По цепочке струилась кровь и, капля за каплей, падала с креста…

ЭПИЛОГ
(несколько выдержек из следственных материалов
по делу об убийстве о. Пафнутия)

“…Не было никакой возможности предотвратить убийство о. Пафнутия. Ввиду особой опасности нападавшего, сержант Петраков вынужден был открыть огонь на поражение. Нападавший, гр. Деснин Николай Геннадиевич был тяжело ранен. В тот же момент о. Пафнутий сумел скинуть с себя нападавшего. Однако, в результате борьбы, был сдвинут стол, на котором в целях экономии места стояло сразу два гроба с телами отпеваемых. Ими и был придавлен о. Пафнутий, который от полученной травмы черепа скончался на месте”.
“…У доставленного в реанимацию гр. Деснина Николая Геннадиевича было изъято: заявление на имя архиепископа Пантелеймона в котором сообщалось о недостойном и подозрительном поведении скончавшегося о. Пафнутия, договор об аренде церкви, подписанный о. Пафнутием и убитым ранее в церкви гр. Стужинским, книга, подписанная последним, а также тетрадь неизвестного происхождения, в которой также указывались факты по поводу незаконной деятельности о. Пафнутия (перечисленные выше документы прилагаются)…”
“…В связи с этим, был произведен обыск церкви. В результате обнаружено: большое количество порнокассет, порножурналы и прочая порнопродукция. Также марихуана в особо крупных размерах и несколько предметов сатанинского культа…”
“…По настоянию прихожан была произведена экспертиза икон. В результате экспертизы выяснилось, что почти все иконы является подделками, сделанными по заказу о. Пафнутия. Оригиналы икон не найдены…”
“…В ходе следствия выяснилось, что погибший о. Пафнутий (в миру Теплов Сергей Германович) трижды судимый до принятия сана, сотрудничал с местной преступной группировкой…”
“…Было принято решение произвести повторный обыск церкви…”
“…Местная преступная группировка пыталась воспрепятствовать повторному обыску. В ходе перестрелки между сотрудниками РОВД и преступниками двое из нападавших были тяжело ранены. Сотрудники РОВД не пострадали…”
“…Из показаний задержанных стало ясно, что в церкви находится оружие, а также взрывчатые материалы…”
“…Был произведен повторный обыск. Ввиду неосторожных действий сержанта Иванченко произошел взрыв означенных взрывчатых материалов…”
“Вследствие произошедших событий, ЦЕРКОВЬ нуждается в капитальном ремонте и реставрации”.

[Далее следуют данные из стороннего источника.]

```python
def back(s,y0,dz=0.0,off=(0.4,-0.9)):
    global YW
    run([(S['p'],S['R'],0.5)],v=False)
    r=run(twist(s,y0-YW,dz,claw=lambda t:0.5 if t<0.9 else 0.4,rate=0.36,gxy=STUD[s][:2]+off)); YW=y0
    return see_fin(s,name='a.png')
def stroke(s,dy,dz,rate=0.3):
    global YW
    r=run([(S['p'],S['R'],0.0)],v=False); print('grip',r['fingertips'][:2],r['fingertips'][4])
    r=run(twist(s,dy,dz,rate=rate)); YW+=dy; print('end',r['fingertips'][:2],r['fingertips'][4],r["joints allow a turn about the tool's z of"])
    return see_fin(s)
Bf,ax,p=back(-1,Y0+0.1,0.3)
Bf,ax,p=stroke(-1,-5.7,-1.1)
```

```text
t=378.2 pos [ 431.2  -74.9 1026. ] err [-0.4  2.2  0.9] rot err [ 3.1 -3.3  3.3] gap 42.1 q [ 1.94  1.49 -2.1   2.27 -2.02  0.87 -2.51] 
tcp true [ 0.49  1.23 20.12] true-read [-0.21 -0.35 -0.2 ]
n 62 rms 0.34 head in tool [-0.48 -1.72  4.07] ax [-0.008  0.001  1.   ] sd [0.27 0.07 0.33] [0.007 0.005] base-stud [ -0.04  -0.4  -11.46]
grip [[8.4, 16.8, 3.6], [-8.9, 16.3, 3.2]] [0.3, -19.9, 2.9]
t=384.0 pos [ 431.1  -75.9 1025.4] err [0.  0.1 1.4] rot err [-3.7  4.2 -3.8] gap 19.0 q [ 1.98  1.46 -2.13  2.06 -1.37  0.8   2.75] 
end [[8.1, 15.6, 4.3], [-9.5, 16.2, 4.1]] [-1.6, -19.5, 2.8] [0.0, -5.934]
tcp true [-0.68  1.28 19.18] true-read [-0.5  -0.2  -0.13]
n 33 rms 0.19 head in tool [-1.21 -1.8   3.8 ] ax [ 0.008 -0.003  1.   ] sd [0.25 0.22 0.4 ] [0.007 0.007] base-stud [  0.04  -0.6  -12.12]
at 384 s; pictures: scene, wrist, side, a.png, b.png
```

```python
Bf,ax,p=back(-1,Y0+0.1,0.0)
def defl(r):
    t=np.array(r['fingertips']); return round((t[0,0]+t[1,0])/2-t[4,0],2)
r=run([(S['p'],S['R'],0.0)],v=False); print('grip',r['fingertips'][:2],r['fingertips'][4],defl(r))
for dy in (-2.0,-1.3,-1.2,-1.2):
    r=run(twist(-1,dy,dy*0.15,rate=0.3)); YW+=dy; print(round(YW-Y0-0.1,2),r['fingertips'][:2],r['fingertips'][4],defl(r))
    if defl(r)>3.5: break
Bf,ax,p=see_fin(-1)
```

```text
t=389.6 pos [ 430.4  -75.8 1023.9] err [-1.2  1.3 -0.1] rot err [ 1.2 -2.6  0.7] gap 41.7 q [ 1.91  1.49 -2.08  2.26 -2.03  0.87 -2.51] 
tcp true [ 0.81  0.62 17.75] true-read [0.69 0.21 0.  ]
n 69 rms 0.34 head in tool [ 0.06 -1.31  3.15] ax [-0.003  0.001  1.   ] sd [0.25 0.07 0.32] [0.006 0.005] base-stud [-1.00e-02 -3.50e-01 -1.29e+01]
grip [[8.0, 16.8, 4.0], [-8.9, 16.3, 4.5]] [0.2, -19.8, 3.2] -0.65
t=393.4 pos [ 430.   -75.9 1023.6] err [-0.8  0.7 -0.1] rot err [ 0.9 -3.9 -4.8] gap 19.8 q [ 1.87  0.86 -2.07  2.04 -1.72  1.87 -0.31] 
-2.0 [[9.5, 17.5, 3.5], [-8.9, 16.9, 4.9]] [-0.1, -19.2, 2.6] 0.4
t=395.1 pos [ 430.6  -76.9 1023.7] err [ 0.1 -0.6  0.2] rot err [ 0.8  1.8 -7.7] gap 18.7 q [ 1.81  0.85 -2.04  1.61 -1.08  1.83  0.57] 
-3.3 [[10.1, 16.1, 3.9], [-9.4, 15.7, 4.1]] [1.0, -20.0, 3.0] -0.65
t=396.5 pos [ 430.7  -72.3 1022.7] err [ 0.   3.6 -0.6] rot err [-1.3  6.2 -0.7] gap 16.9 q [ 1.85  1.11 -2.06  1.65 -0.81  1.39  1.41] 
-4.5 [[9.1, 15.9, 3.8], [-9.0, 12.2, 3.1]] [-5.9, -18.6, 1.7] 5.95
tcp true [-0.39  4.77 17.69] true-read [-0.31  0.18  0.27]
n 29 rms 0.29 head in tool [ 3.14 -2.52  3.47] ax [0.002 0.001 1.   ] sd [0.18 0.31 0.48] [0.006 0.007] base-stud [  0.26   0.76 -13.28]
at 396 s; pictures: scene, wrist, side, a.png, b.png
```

 Спустя неделю Мишан, тот самый следователь, к которому обращался Вован, небрежно листал книгу Гроссмейстера, которая случайно выпала из дела Деснина.
"Да что они там все помешались на этих душах? – размышлял он. – Аббат какую-то пургу гонит, вот этот, - Мишан посмотрел на обложку книги, - Стужинский. Хм, покойник тоже. Но ведь все ж сделал: сказал, что убит Мокрый – так нет, этот дурак Пафнутий влез, Аббату доложил. А тому только дай поиграться. "Он грохнет сатаниста и будет мой". Психолог хренов. Доигрался. Все вышло из-под контроля. Этот Деснин – не его зомби, все не просчитаешь. А теперь: "Он слишком много знает и на меня после всего работать не станет". А подчищать кому? Обещал полковника. Хм, в росте он моем заинтересован. А, все равно, лишь бы бабки капали".
Мишан вновь посмотрел на книгу. "Правильно Аббат говорит: никакой борьбы, никаких Армагеддонов. Зачем все это? Зачем душа, зачем Бог?"
На этом Мишан захлопнул книгу и швырнул ее в корзину.